- Born: April 19, 1939 Oliveira do Bairro, Portugal
- Other names: Maria Helena Martins dos Santos Pato Noales Rodrigues
- Occupation: Mathematics teacher
- Known for: Writer; Opponent of authoritarian Estado Novo Government; Political prisoner
- Notable work: A noite mais longa de todas as noites, 1926-1974 (The Longest Night of all)

= Helena Pato =

Portuguese communist and political prisoner

Helena Pato (born 19 April 1939) was a mathematics teacher, a communist opponent of Portugal's Estado Novo regime and a union leader. She was one of the founders of the Women's Democratic Movement in opposition to the Estado Novo and was held as a political prisoner for 6 months. She has authored three books on her experiences at that time and has also written books on education.

==Early life==
Maria Helena Martins dos Santos Pato Noales Rodrigues was born in 1939 in Mamarrosa, in the municipality of Oliveira do Bairro in the Aveiro District of Portugal, the daughter of a primary school teacher and an agronomist. She grew up in the Portuguese capital of Lisbon with her parents and twin brothers. At school she recalls being taught and influenced by Maria de Lourdes Pintasilgo, a future Portuguese prime minister. In 1956, she joined the Faculty of Sciences at the University of Lisbon. With left-wing views obtained from her father, and having experienced poverty at first hand while working with the Society of Saint Vincent de Paul on Sundays, her political activity began at the university when she joined the youth wing of the Movement of Democratic Unity (MUD), a quasi-legal platform of democratic organizations that opposed the Estado Novo. She was also the president of the Students' Association of the Faculty of Sciences in 1960. While at university, she was friendly with Paulo Jorge, a future foreign minister of Angola, with whom she discussed anti-colonialism and played table tennis.

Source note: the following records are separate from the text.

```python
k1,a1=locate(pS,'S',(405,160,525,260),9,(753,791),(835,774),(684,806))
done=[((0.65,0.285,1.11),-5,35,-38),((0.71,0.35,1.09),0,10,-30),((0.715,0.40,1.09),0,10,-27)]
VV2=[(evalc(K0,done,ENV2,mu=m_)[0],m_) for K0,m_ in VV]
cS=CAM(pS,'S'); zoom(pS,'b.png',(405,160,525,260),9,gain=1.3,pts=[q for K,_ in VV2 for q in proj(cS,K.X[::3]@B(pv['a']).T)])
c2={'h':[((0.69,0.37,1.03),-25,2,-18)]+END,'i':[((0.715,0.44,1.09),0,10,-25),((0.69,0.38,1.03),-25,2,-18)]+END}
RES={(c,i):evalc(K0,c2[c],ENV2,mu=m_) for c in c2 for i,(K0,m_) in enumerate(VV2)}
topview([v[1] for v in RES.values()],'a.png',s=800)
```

In May 1962 she was briefly arrested following a large student protest. In the same year she followed into exile in Paris her husband, Alfredo Nolaes, a journalist and student leader, who she had married in 1960. Nolaes, who would die of lymphoma in 1965, had been previously arrested in 1958 by the PIDE, the International and State Defence Police, (Polícia Internacional e de Defesa do Estado), which was an agency nominally in charge of immigration and emigration control and internal and external State security, but which over time came to be known for its secret police activities. The PIDE permitted him to return to Portugal only when the doctors who treated him declared in writing that he was only a month from death. In Paris, they had met with other communist exiles, such as Maria Lamas, António José Saraiva and Stella Piteira Santos.

==Arrest==
Pato had joined the Portuguese Communist Party in 1962, having waited some time to be accepted as a member, because of the need to prove her loyalty to the party. Returning to Portugal after her husband's death, she was part of the early efforts to establish the National Commission for Relief for Political Prisoners (Comissão Nacional de Socorro aos Presos Políticos - CNSPP), together with Maria Eugénia Varela Gomes, Aida Paula and others. They collected money for the prisoners and organised petitions for their release. She, herself, was arrested in June 1967 by the PIDE which had intercepted a phone call from another communist party member asking for her help to dispose of a suitcase full of explosives. She had already been under investigation for her involvement in the creation of the Movimento Democrático de Mulheres (Women's Democratic Movement). Pato was held in isolation at Caxias prison near Lisbon and was subjected to sleep torture. She was released in November of the same year. Eight days after being released, the River Tagus flooded north of Lisbon, killing 700 people. Pato joined the rescue mission.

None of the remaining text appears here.